I often tell this story whenever I teach a Silat class, just to give the students some idea of the kind of thinking that went into the art they are about to learn.

I spent five years in the late 1970’s and early 80’s cross training with Eddie Jafri, (in addition to my Pekiti-Tirsia training), and remember several “interesting” conversations like this.

During the few times people convince me to teach Karambit, I like to begin with my own Socratic question:

“Do you know how to tell which scorpion has a deadly venom and which is merely painful?”

I tell the students it’s not the size of the stinger that matters, it’s the size of the claws. There is actually an inverse relationship between the size of a scorpion’s claws and the power of the venom. When you see a scorpion with large, strong claws; that is its major weapon and it will subdue its prey with its claws. The sting of this kind of scorpion is painful but not deadly to a human. However, when you see a scorpion armed with small, little claws, it uses the powerful venom in its stinger to both subdue its prey and defend itself and this is the kind that can kill you.

The reason I tell these stories before a Karambit class is because of the size of the Karambit I was taught with. Eddie’s Karambits were relatively small, with blades around two inches long. Yes, you wouldn’t want to get cut by them, but, unless you were very precise with your first cut,  they would not stop a determined armed attacker before he could do some damage back with his own blade.

The idea of Eddie’s training was that you are attacked in anger by an opponent who is not displaying a blade, but probably has one concealed on his person. In Eddie’s culture it was not “cheating” to pull a weapon on an unarmed opponent, it simply means that you managed to draw your blade first. This is one of the reasons you often see Penchak Silat fighters “tap” their training partner’s sash or belt area in class. They are doing a quick frisk to try and locate the opponent’s blade before it gets drawn. 

Most of the Karambit techniques I learned from Eddie shared these traits:

The opponent was unarmed (or at least his weapon was not in his hand).

The opponent was cut in the midst of a lock, throw or takedown.

The techniques would work much better if the little “stinger” had some “venom” on it.

The techniques were difficult to do “knife vs knife.” This is one of the reasons Eddie liked Pekiti-Tirsia knife work more than his own Silat and also one of the reasons Tuhon Gaje did not like the Karambit as a fighting knife.

I did not see Filipino martial arts instructors use a Karambit until this century (and specifically after the advent of YouTube around 2005).

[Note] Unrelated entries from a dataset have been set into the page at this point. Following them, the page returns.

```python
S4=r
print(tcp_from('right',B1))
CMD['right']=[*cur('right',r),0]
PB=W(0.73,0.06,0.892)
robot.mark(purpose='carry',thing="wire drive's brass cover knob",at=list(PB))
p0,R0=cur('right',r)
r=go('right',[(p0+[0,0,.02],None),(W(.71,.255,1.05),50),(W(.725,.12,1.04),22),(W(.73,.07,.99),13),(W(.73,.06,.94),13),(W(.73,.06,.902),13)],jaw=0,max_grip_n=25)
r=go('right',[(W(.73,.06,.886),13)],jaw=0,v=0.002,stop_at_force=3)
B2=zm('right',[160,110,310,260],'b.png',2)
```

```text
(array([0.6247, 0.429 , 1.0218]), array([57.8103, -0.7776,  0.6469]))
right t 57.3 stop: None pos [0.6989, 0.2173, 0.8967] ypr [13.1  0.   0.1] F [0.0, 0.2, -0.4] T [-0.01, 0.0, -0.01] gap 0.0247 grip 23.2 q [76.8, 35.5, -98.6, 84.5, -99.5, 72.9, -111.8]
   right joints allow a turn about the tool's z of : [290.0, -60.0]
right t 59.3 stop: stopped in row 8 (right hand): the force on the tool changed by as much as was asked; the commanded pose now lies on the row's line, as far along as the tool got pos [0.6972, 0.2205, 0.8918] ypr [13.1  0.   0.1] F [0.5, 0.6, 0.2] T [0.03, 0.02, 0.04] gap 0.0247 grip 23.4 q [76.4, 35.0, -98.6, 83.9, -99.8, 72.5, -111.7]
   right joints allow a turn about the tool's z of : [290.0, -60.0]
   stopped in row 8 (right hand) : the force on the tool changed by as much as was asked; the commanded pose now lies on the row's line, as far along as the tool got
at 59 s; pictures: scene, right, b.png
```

When they did use them, they were much larger than the blades Eddie Jafri had used. That’s an important point. If you don’t have poison on your blade, would you rather defend yourself with a 2 inch blade or a 6 inch blade?

In most parts of the western world, a knife is illegal to carry if the blade is OVER a certain size.

In many of the countries where the Karambit comes from, it is illegal to carry a blade UNDER a certain size. Why? Because a small blade is a concealable blade and can be taken surreptitiously into places where blades are forbidden, (especially prior to the invention of metal detectors). I remember a story about a policeman in Malaysia who saw a young man walking in an odd way. When he searched the young man he found a Karambit concealed in his sandal, (in the police station, the young man confessed that he was on his way to kill someone who had insulted him).

People all around the world who grow grains such as rice or wheat, or hay for animal feed, will use some type of tool with a curved blade for the harvest. Whether its the kama in Japan, the scythe or sickle in Europe or the Karambit in Indonesia; most people who use these tools will also have a way to fight with them. I look at this as similar to a carpenter learning how to fight with a hammer. It’s not the best weapon design there is, it’s just a good idea to know how to use the tools you have on you in case you are attacked by surprise.

Some things to think about:

1. EASY TO KILL, BUT HARD TO STOP. Humans may be relatively easy to kill (compared to larger and stronger animals), but they can be incredibly hard to stop before they can deliver one final cut or stab. Do a search on YouTube or Google Images for “Knife Wounds”, “Knife Fight” or “Machete Fight” and you will see people taking some amazing damage and not going down right away. When looking through the Google images, pay particular attention to those people who are sitting up or standing, despite having multiple stab wounds or deep lacerations. 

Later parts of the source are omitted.